Asked after his presentation about why he thought the ACR responses seen in the study were so high, Dr. O’Dell said: “We were surprised by that.” There are a number of potential explanations, he suggested. “We had a remarkable completion rate in the trial, 95%, so we lost very few patients, and we are in the process of analyzing other trials to see if that is a major factor.” In addition, patients were on relatively lower doses of methotrexate than in some other trials “because a quarter of them came from Japan,” he said. Patients were also all biologic naive and many were recruited from countries where they don’t have the opportunity to be exposed to a lot of therapies.
“The studies on all biosimilars so far suggest that they are indeed biosimilar,” Dr. O’Dell said in an interview. So how might clinicians begin to choose between the various biosimilars? “Well, there is very, very little data to compare any biologic to another biologic,” he answered.
“You haven’t seen studies comparing one TNF inhibitor to another TNF inhibitor. So it’s not surprising that we don’t have data that compare this biosimilar to that biosimilar,” he added.
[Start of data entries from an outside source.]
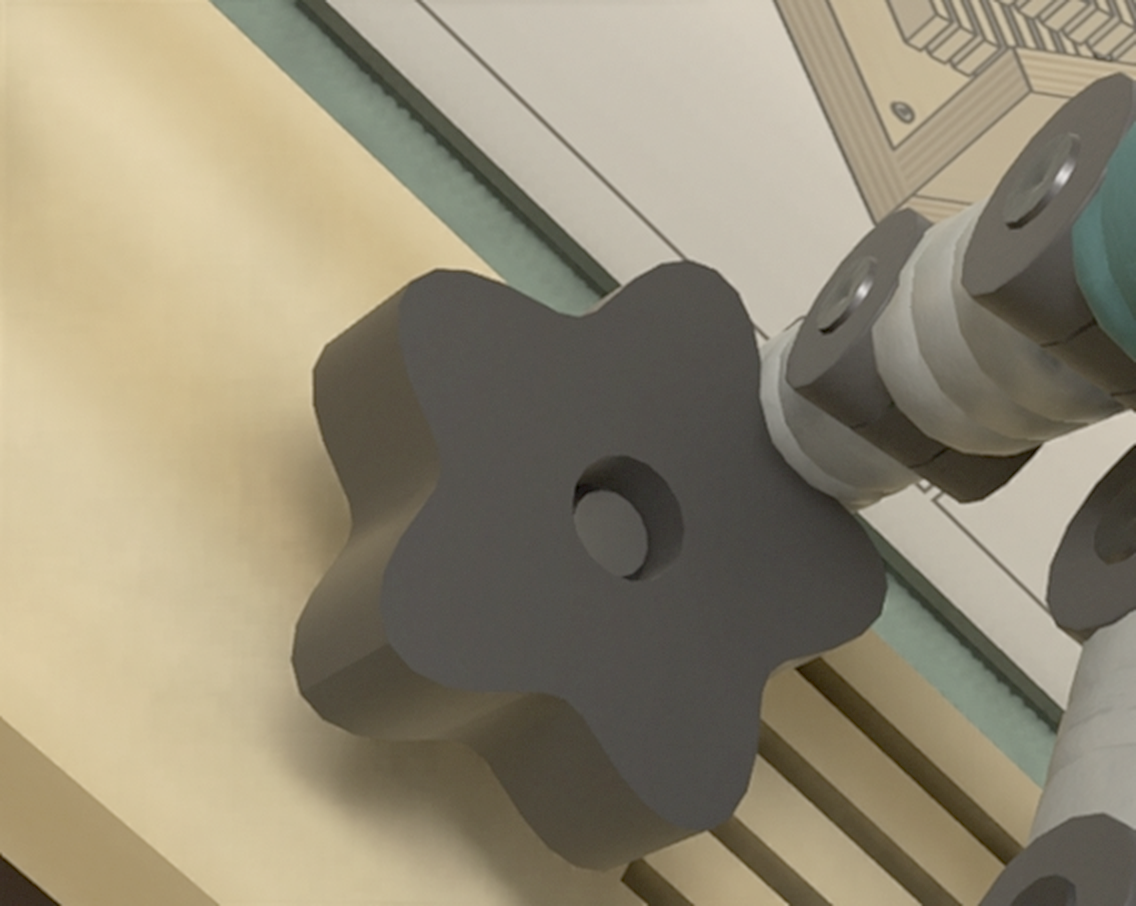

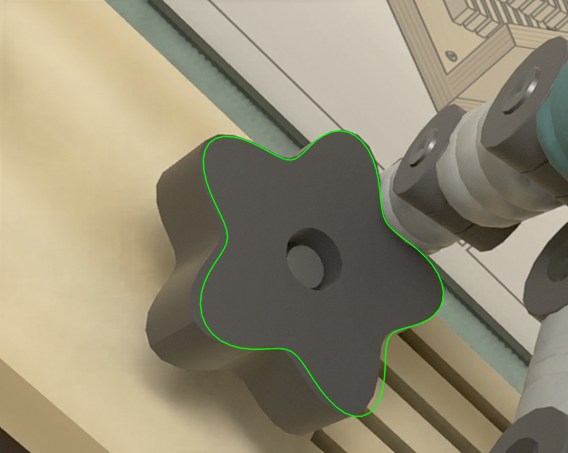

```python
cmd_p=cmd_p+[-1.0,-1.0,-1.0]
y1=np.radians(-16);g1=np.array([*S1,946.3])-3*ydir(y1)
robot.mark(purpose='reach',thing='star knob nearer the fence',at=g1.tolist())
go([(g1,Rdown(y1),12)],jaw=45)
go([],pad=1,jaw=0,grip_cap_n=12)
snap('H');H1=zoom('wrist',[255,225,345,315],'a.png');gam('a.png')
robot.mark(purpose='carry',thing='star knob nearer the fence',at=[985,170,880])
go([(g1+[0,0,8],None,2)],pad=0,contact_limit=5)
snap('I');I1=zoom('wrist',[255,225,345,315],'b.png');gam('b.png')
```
Such studies are probably also unlikely to ever be conducted so the choice of biosimilar, like anti-TNF therapy is probably going to be dictated by national and local guidelines, and medical insurance policies.
“Today, the biosimilars look biosimilar, so I have no problems if somebody tells me I have to start a biosimilar as opposed to the innovator product. I do have a problem if they tell me I have to switch, because that’s interchangeability and that’s a whole different story,” he noted.
Dr. O’Dell observed, however, that data from the DANBIO registry presented during the same session had shown that an enforced national switch from infliximab (Remicade) to biosimilar infliximab had shown that this did not appear to pose a problem in routine care in Denmark. Indeed 3 months’ clinical outcomes in patients with RA, psoriatic arthritis, or axial spondyloarthritis who were switched appeared to be comparable. Whether this is true across all the biosimilars needs to be established.
Coherus Biosciences funded the study. Dr. O’Dell has been a study investigator for, received research grants from, or acted as a speaker or consultant to Coherus Biosciences, Medac, Eli Lilly, Bristol-Myers Squibb, GlaxoSmithKline, Antares, and Crescendo.
AT THE EULAR 2016 CONGRESS
Key clinical point: Biosimilar etanercept (CHS-0214) was shown to be as effective and well tolerated as etanercept.
Major finding: ACR 20 at 24 weeks (primary endpoint) was achieved by 91% given the biosimilar and 90.6% of those given etanercept.
Data source: Multicenter, randomized, double-blind, phase III trial comparing the etanercept biosimilar CHS-0215 with etanercept in 644 patients with rheumatoid arthritis.
Disclosures: Coherus Biosciences funded the study. Dr. O’Dell has been a study investigator for, received research grants from, or acted as a speaker or consultant to Coherus Biosciences, Medac, Eli Lilly, Bristol-Myers Squibb, GlaxoSmithKline, Antares, and Crescendo.